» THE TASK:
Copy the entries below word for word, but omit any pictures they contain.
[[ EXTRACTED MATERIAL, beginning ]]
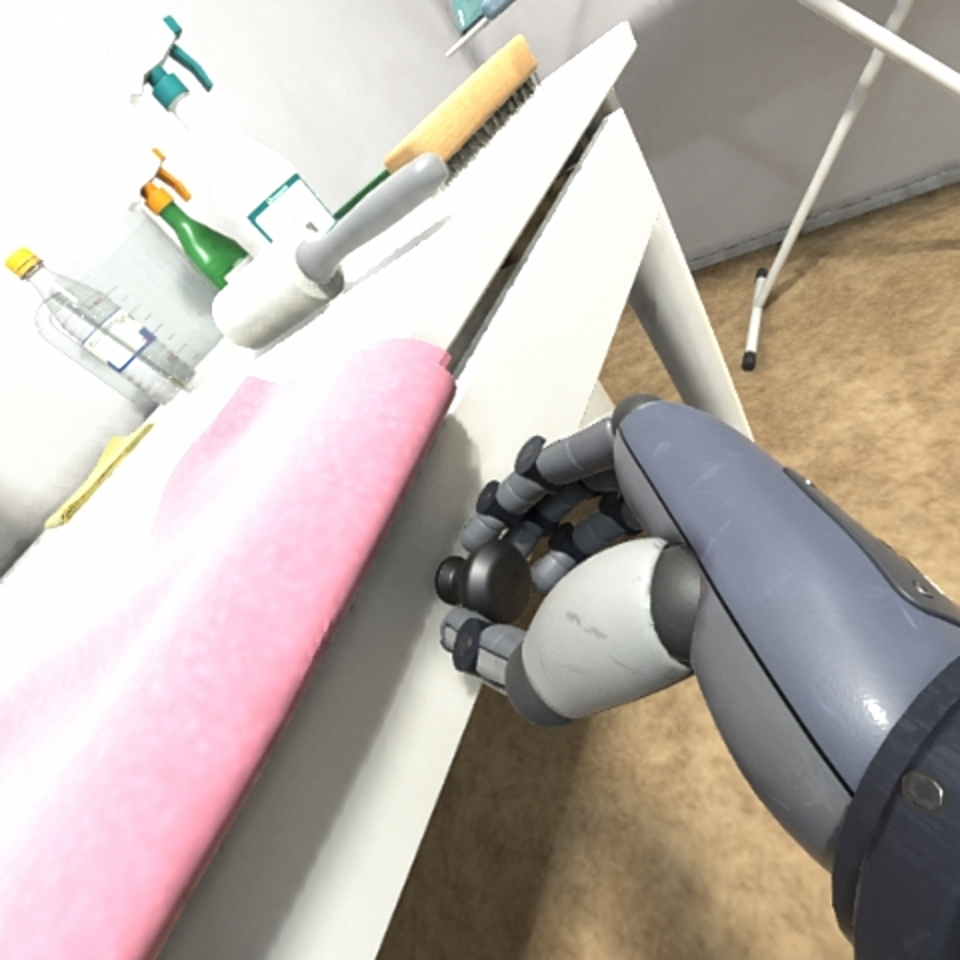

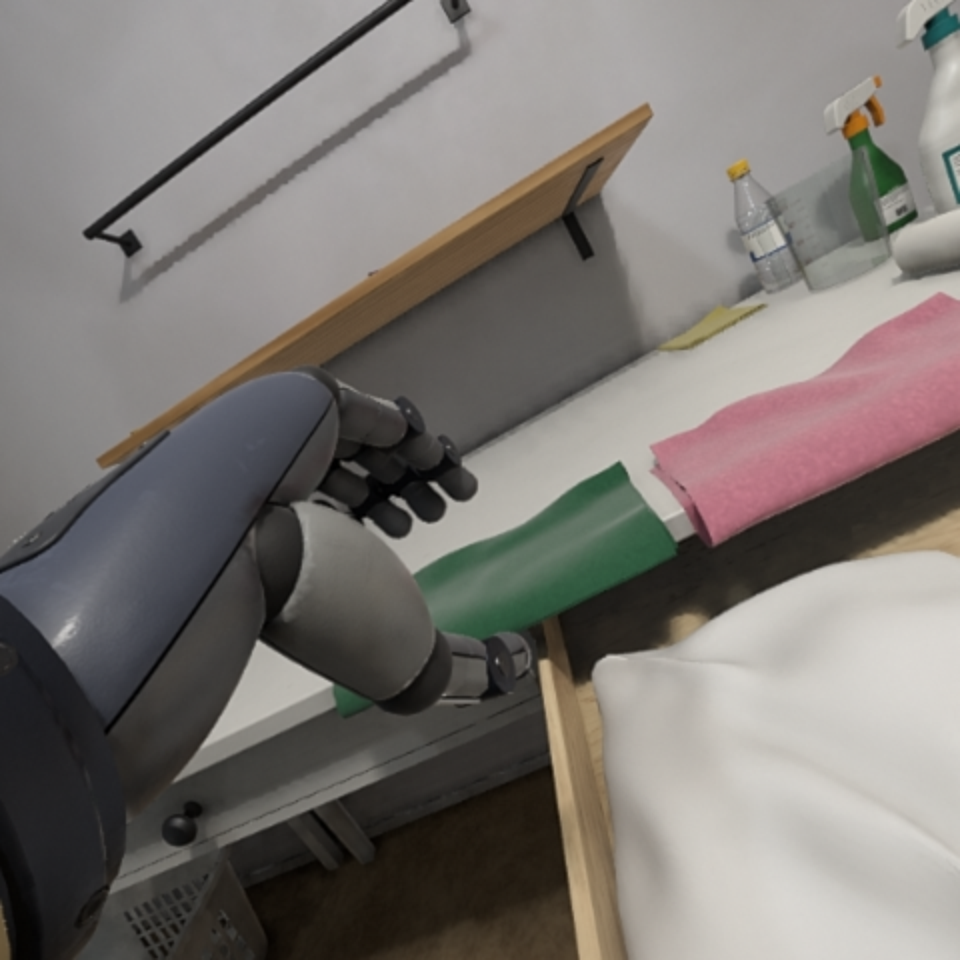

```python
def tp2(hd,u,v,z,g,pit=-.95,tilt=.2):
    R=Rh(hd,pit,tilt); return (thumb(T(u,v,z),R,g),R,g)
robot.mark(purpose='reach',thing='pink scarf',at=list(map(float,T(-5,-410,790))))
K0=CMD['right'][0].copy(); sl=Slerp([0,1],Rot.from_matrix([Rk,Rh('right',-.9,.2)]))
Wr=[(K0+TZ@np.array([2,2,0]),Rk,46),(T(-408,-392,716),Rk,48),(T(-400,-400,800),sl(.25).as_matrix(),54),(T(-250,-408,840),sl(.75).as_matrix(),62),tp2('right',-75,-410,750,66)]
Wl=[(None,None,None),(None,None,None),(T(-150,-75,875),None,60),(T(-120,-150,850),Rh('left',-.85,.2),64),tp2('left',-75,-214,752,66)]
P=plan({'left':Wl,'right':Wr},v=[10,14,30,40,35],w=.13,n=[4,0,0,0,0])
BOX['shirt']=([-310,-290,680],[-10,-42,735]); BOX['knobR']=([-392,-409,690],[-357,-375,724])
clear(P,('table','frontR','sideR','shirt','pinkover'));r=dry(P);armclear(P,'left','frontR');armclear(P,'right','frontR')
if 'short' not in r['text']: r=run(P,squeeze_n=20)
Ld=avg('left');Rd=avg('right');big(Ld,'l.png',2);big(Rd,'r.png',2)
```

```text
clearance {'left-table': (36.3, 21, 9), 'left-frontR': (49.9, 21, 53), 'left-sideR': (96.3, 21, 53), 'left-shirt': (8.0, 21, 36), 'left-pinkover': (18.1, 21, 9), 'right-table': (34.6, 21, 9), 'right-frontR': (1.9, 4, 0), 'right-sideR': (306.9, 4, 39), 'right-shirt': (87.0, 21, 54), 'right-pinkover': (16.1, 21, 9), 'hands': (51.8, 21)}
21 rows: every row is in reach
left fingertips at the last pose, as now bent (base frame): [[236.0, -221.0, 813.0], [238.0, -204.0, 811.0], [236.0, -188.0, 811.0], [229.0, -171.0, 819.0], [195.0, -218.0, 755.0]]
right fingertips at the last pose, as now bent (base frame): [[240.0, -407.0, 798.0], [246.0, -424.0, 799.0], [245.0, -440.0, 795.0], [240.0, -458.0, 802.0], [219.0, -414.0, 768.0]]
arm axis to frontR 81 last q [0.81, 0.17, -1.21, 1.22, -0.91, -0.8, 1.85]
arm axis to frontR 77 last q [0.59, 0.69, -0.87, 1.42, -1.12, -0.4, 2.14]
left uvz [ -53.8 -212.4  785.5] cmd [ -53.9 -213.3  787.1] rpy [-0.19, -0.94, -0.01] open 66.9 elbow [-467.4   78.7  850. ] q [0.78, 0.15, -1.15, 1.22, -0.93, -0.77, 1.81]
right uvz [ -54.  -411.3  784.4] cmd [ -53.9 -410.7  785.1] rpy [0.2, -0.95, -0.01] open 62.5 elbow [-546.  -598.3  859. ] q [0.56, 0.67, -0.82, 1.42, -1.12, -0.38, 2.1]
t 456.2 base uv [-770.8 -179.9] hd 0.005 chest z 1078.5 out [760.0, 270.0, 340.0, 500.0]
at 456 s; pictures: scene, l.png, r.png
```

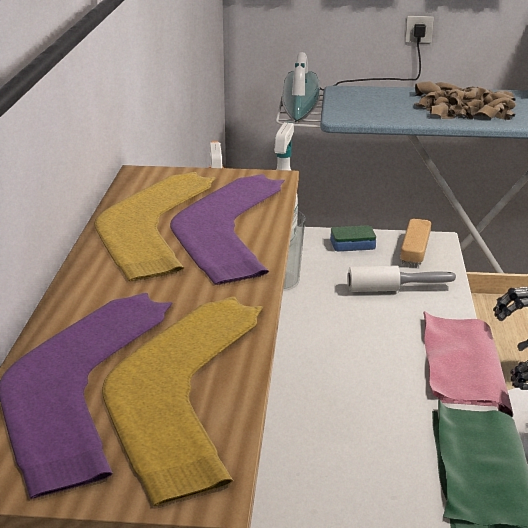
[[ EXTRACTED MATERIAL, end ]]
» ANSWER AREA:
```python
def tp2(hd,u,v,z,g,pit=-.95,tilt=.2):
    R=Rh(hd,pit,tilt); return (thumb(T(u,v,z),R,g),R,g)
robot.mark(purpose='reach',thing='pink scarf',at=list(map(float,T(-5,-410,790))))
K0=CMD['right'][0].copy(); sl=Slerp([0,1],Rot.from_matrix([Rk,Rh('right',-.9,.2)]))
Wr=[(K0+TZ@np.array([2,2,0]),Rk,46),(T(-408,-392,716),Rk,48),(T(-400,-400,800),sl(.25).as_matrix(),54),(T(-250,-408,840),sl(.75).as_matrix(),62),tp2('right',-75,-410,750,66)]
Wl=[(None,None,None),(None,None,None),(T(-150,-75,875),None,60),(T(-120,-150,850),Rh('left',-.85,.2),64),tp2('left',-75,-214,752,66)]
P=plan({'left':Wl,'right':Wr},v=[10,14,30,40,35],w=.13,n=[4,0,0,0,0])
BOX['shirt']=([-310,-290,680],[-10,-42,735]); BOX['knobR']=([-392,-409,690],[-357,-375,724])
clear(P,('table','frontR','sideR','shirt','pinkover'));r=dry(P);armclear(P,'left','frontR');armclear(P,'right','frontR')
if 'short' not in r['text']: r=run(P,squeeze_n=20)
Ld=avg('left');Rd=avg('right');big(Ld,'l.png',2);big(Rd,'r.png',2)
```

```text
clearance {'left-table': (36.3, 21, 9), 'left-frontR': (49.9, 21, 53), 'left-sideR': (96.3, 21, 53), 'left-shirt': (8.0, 21, 36), 'left-pinkover': (18.1, 21, 9), 'right-table': (34.6, 21, 9), 'right-frontR': (1.9, 4, 0), 'right-sideR': (306.9, 4, 39), 'right-shirt': (87.0, 21, 54), 'right-pinkover': (16.1, 21, 9), 'hands': (51.8, 21)}
21 rows: every row is in reach
left fingertips at the last pose, as now bent (base frame): [[236.0, -221.0, 813.0], [238.0, -204.0, 811.0], [236.0, -188.0, 811.0], [229.0, -171.0, 819.0], [195.0, -218.0, 755.0]]
right fingertips at the last pose, as now bent (base frame): [[240.0, -407.0, 798.0], [246.0, -424.0, 799.0], [245.0, -440.0, 795.0], [240.0, -458.0, 802.0], [219.0, -414.0, 768.0]]
arm axis to frontR 81 last q [0.81, 0.17, -1.21, 1.22, -0.91, -0.8, 1.85]
arm axis to frontR 77 last q [0.59, 0.69, -0.87, 1.42, -1.12, -0.4, 2.14]
left uvz [ -53.8 -212.4  785.5] cmd [ -53.9 -213.3  787.1] rpy [-0.19, -0.94, -0.01] open 66.9 elbow [-467.4   78.7  850. ] q [0.78, 0.15, -1.15, 1.22, -0.93, -0.77, 1.81]
right uvz [ -54.  -411.3  784.4] cmd [ -53.9 -410.7  785.1] rpy [0.2, -0.95, -0.01] open 62.5 elbow [-546.  -598.3  859. ] q [0.56, 0.67, -0.82, 1.42, -1.12, -0.38, 2.1]
t 456.2 base uv [-770.8 -179.9] hd 0.005 chest z 1078.5 out [760.0, 270.0, 340.0, 500.0]
at 456 s; pictures: scene, l.png, r.png
```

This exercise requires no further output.